3) Virtual Machines. Get a VM player, like VMware Player. Run a VM that has the software you need to connect and work. That firewalls your machine from the company (and visa-versa). If your IT department has a clue*, they'll build a VM that you can use with VMPlayer or whatnot, and do all the hard work for you.

See -- it's not because we're bastards**, it's because we have to protect our side of the network, and we'd love to make sure you could protect your side of your network as well.

Talk to us. We'll help you get the right answer.***

*Holy shit, why didn't I think of this before? I know what I'm doing tomorrow!

** Okay, we are. But often, we're friendly bastards on your side. Really.

*** Unless you have one of those all-dick all-the-time IT departments, in which case, I'm sorry, we're not all like that.
posted by eriko at 5:30 PM on October 1, 2008 [2 favorites]


Ha! Thanks for that answer - we contracted our IT work out and the incentive for most of the front line IT people is to close whatever "ticket" they had to open when you called them - not necessarily to fix your problem. It's basically a matter of finding the people further up the chain who know what they're doing - and then hoping that someone even further up gave them the authority to actually fix the problem.

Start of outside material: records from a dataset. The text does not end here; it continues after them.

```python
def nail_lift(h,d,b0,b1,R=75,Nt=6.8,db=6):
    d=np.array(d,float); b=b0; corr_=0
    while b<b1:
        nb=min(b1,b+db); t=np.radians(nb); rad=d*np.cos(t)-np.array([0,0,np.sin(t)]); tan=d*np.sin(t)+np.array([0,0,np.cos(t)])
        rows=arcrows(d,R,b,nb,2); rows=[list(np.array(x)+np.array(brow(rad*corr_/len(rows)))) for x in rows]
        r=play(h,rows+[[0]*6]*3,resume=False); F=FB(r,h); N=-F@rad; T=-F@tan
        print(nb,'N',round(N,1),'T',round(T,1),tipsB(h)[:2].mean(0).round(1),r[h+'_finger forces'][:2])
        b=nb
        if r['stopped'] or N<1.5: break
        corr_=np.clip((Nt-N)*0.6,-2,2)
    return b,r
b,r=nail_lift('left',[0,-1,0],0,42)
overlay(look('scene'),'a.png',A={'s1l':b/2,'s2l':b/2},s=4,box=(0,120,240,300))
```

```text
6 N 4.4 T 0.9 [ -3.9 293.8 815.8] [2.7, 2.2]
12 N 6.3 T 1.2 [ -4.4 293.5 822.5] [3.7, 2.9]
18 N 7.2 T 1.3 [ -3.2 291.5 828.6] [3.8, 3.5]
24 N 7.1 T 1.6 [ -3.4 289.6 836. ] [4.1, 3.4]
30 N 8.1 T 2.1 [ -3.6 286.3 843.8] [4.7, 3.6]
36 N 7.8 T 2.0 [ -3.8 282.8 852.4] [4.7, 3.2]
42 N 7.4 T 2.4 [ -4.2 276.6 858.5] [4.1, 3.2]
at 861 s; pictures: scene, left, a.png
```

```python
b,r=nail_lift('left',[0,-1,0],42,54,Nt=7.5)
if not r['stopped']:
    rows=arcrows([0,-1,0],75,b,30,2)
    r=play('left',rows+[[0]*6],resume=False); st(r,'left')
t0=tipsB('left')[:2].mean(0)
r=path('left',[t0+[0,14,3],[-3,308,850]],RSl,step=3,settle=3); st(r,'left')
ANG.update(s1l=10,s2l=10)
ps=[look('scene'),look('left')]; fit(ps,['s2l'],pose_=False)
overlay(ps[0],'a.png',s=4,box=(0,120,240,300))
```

Anyway - sounds like I might just have to go w/ the dedicated extra laptop for work and then try to isolate it as much as possible from the rest of the machines on the home network.
posted by Mirandala at 5:43 PM on October 1, 2008


I will disagree with wongcorgi, who said, "As I understand it, when you go thru a VPN, all traffic gets redirected thru that connection."

This may be true, but not necessarily. It depends on how your VPN is configured. For instance, I use the VPN facility built into Mac OS X to connect to my corporate network. The way it is configured, when the VPN is connected, any traffic directed to the corporate intranet goes through the VPN. Any network traffic that hits the plain ole internet (google.com, for instance) routes through my home ISP as usual.

If you are wise in the way of traceroute, you can test how your particular corporate VPN solution works.